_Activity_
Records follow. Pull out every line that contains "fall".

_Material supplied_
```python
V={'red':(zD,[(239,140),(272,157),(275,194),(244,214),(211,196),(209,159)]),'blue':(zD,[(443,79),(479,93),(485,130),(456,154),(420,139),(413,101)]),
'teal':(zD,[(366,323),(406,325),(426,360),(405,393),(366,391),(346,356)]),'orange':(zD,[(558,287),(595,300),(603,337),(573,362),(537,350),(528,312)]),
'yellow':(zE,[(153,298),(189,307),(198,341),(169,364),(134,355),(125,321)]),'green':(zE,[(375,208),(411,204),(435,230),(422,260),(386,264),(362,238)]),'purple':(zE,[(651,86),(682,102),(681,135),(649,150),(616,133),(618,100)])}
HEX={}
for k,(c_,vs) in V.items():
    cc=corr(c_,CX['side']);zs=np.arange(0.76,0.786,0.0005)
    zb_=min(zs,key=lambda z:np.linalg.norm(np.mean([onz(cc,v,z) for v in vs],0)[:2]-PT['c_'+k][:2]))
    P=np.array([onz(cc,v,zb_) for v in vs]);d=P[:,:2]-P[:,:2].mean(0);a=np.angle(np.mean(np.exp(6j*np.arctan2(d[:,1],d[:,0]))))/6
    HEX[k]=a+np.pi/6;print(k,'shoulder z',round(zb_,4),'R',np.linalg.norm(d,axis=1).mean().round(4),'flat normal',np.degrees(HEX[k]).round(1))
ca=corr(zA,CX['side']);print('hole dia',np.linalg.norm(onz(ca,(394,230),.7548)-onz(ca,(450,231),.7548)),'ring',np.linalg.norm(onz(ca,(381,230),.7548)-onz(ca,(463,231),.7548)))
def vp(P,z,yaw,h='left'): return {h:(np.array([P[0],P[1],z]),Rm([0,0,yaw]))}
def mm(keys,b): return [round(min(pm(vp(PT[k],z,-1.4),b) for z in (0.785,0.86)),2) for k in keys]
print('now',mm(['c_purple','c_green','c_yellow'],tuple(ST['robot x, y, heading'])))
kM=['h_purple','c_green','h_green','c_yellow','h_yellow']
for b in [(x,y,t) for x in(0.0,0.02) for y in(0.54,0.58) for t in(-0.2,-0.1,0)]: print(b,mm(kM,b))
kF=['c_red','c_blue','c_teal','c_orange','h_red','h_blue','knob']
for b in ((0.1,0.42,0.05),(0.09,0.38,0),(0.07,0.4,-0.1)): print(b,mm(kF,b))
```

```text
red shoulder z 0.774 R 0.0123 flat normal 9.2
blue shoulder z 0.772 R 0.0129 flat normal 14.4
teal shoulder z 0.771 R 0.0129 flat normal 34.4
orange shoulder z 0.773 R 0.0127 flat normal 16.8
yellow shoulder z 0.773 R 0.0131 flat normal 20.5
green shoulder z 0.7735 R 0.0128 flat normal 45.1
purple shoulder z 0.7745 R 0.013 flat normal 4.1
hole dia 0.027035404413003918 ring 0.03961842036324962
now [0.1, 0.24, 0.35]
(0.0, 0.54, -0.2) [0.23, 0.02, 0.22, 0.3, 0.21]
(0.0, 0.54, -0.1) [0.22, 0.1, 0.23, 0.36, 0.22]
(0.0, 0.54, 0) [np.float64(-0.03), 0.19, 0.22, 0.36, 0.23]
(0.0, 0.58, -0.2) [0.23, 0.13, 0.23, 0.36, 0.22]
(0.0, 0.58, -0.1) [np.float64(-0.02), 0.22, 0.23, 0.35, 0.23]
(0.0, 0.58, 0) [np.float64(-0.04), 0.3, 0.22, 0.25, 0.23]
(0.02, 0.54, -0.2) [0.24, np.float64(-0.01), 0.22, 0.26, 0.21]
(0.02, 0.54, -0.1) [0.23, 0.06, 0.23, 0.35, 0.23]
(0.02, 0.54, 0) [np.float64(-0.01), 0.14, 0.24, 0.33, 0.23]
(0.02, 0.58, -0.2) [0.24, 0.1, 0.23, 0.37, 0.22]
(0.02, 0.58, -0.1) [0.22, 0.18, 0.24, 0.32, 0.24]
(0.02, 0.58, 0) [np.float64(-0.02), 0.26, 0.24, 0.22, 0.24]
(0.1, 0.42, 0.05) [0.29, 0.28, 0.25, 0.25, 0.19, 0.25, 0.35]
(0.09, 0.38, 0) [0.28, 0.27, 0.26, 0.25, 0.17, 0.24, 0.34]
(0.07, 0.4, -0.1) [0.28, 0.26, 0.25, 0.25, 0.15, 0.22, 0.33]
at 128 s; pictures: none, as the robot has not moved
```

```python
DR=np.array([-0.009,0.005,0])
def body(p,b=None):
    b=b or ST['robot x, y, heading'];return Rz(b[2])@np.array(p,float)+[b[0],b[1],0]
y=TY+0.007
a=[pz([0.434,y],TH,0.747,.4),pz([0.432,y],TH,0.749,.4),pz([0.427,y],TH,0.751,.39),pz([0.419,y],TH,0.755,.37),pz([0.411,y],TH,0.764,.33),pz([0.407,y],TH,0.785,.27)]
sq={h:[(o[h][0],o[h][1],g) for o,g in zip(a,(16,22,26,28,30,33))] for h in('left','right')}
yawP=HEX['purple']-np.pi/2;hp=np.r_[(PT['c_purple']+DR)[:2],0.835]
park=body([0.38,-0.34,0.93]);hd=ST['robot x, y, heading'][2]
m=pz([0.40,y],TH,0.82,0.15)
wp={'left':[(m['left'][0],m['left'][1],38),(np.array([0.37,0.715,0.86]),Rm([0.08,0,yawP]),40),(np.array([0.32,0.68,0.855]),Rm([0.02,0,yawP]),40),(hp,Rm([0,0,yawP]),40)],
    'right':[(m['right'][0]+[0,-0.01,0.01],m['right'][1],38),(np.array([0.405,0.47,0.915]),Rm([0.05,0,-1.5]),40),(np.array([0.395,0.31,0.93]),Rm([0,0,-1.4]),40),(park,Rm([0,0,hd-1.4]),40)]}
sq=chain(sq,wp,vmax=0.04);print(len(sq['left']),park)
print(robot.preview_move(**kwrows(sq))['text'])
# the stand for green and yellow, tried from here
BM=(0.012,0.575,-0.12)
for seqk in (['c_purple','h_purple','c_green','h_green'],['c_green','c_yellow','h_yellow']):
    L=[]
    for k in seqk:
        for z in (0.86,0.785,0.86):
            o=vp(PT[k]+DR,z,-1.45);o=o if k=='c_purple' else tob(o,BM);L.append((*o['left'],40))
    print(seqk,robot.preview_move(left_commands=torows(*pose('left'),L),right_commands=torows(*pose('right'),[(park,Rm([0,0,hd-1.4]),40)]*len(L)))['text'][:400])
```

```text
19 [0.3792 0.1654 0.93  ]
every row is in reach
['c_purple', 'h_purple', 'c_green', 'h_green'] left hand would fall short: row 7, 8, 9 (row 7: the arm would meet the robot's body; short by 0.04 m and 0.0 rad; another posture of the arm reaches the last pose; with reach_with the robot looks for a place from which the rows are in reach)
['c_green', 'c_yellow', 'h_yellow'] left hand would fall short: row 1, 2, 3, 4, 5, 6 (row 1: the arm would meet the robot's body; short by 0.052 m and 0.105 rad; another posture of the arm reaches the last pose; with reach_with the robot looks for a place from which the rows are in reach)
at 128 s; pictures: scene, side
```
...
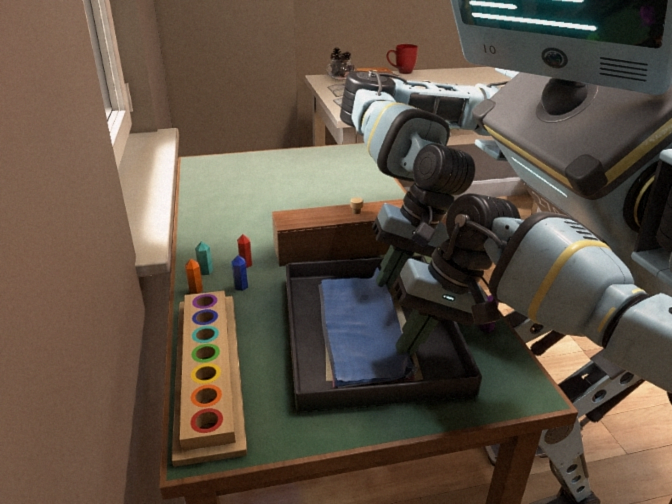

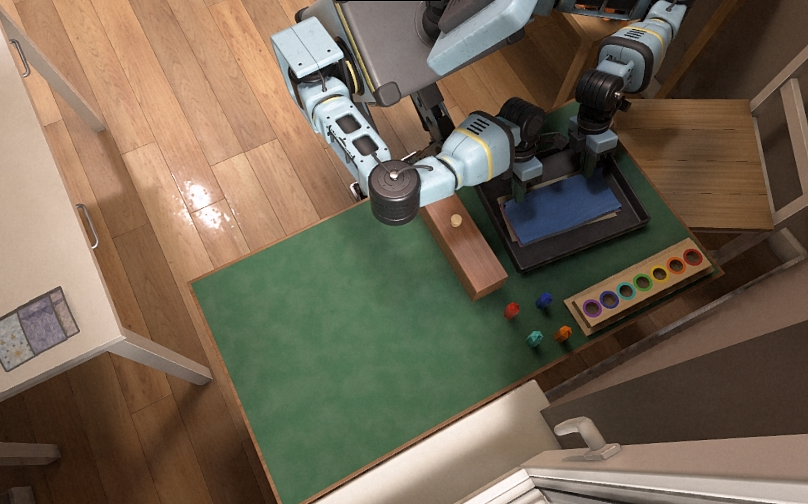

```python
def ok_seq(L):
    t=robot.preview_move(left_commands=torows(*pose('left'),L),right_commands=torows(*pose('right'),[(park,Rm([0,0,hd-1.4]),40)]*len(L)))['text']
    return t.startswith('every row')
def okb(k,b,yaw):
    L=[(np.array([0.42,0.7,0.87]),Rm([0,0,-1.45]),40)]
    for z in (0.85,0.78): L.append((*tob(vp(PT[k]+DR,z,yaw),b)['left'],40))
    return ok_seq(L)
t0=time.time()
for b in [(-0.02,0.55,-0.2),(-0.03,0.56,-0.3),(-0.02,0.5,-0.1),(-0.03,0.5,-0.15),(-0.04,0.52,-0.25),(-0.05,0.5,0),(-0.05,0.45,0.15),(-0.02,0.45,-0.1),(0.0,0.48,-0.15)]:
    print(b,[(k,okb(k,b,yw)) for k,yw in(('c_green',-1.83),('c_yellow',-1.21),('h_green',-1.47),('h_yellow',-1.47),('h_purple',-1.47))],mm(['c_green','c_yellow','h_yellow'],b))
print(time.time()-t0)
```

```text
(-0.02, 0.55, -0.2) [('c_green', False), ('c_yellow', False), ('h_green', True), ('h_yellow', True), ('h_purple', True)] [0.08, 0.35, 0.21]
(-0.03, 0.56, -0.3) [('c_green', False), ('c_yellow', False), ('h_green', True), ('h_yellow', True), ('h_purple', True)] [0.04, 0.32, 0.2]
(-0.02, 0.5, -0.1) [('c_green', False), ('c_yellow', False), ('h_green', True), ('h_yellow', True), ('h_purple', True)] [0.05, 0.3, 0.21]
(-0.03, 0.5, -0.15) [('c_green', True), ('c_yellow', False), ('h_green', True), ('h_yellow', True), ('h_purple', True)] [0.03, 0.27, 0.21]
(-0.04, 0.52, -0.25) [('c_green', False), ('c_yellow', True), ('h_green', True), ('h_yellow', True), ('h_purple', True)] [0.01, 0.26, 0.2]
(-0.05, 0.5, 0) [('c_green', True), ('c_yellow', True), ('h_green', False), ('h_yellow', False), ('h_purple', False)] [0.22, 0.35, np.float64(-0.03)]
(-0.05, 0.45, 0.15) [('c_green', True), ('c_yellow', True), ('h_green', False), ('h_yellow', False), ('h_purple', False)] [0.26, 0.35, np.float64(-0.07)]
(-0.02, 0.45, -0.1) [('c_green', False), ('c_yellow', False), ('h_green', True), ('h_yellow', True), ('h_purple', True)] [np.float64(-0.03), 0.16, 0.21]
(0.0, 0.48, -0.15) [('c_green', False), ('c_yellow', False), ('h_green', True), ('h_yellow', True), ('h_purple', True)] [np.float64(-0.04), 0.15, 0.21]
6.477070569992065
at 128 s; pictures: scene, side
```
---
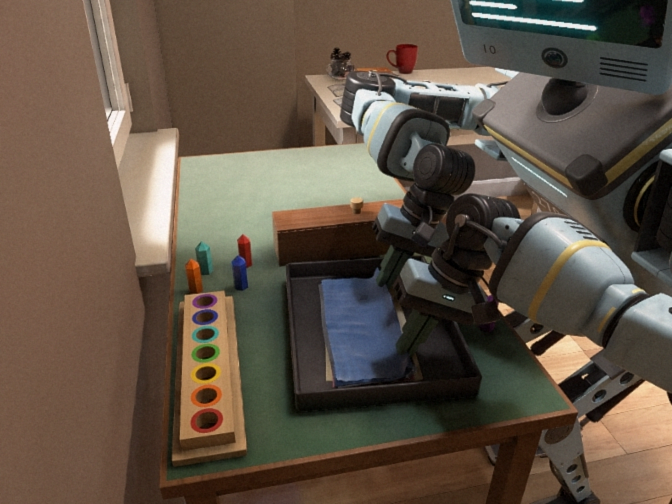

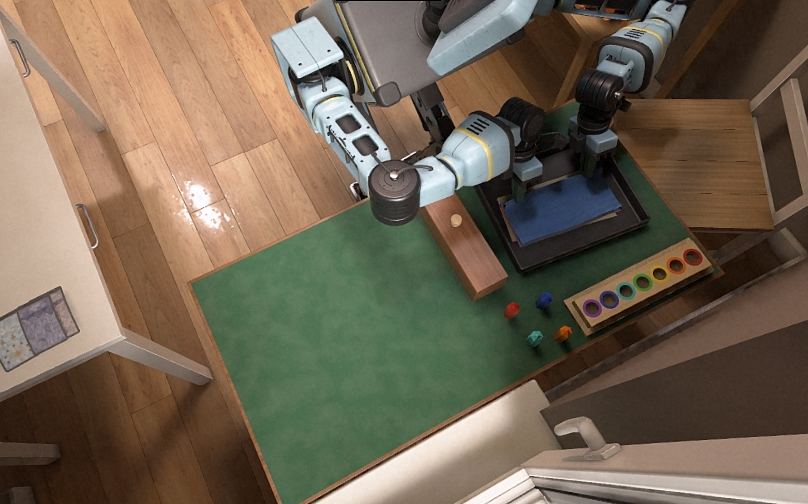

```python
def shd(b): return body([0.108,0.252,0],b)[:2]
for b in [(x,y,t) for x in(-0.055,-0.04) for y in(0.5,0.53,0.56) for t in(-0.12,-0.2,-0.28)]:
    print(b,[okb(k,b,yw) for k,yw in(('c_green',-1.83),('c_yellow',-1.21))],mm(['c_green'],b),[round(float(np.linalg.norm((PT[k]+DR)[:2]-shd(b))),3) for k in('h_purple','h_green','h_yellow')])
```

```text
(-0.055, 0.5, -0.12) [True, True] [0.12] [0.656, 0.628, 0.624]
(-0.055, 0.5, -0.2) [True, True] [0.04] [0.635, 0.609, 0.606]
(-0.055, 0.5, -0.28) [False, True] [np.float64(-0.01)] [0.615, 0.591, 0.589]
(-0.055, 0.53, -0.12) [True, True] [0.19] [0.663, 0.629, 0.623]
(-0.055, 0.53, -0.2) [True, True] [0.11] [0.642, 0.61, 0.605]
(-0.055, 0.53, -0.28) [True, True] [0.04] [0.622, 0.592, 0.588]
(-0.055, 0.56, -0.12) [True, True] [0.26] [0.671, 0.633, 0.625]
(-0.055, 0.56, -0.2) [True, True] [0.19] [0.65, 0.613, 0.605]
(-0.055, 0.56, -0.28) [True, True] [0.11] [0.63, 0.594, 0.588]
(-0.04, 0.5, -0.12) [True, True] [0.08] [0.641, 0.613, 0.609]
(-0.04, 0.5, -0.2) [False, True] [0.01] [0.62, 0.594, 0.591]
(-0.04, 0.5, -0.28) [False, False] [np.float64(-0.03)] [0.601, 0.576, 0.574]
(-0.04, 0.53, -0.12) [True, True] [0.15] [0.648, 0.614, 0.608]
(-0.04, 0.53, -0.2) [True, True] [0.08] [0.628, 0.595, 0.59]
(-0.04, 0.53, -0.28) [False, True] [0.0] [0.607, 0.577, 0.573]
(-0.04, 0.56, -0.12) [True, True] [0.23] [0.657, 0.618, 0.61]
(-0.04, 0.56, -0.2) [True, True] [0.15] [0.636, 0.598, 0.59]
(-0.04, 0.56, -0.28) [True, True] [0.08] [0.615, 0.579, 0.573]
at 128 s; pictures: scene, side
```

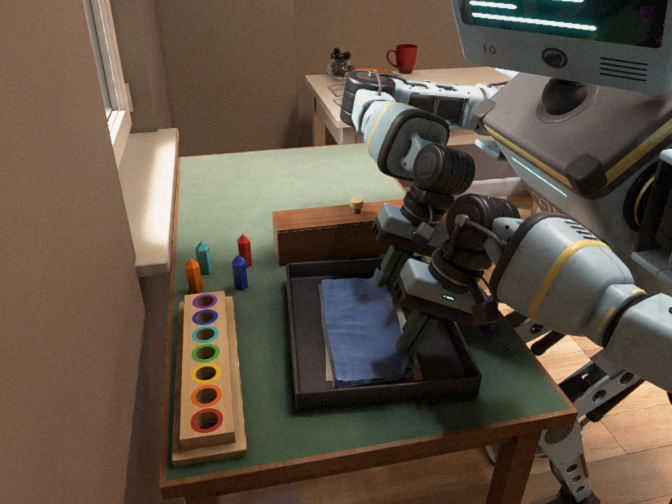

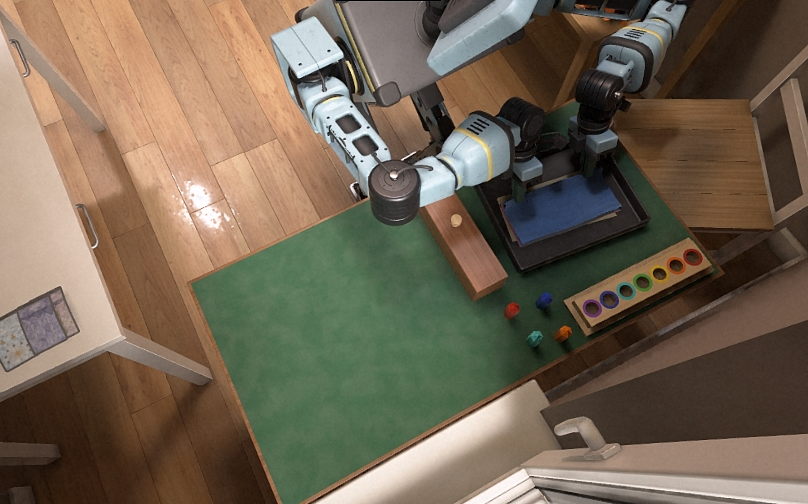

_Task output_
['c_purple', 'h_purple', 'c_green', 'h_green'] left hand would fall short: row 7, 8, 9 (row 7: the arm would meet the robot's body; short by 0.04 m and 0.0 rad; another posture of the arm reaches the last pose; with reach_with the robot looks for a place from which the rows are in reach)
['c_green', 'c_yellow', 'h_yellow'] left hand would fall short: row 1, 2, 3, 4, 5, 6 (row 1: the arm would meet the robot's body; short by 0.052 m and 0.105 rad; another posture of the arm reaches the last pose; with reach_with the robot looks for a place from which the rows are in reach)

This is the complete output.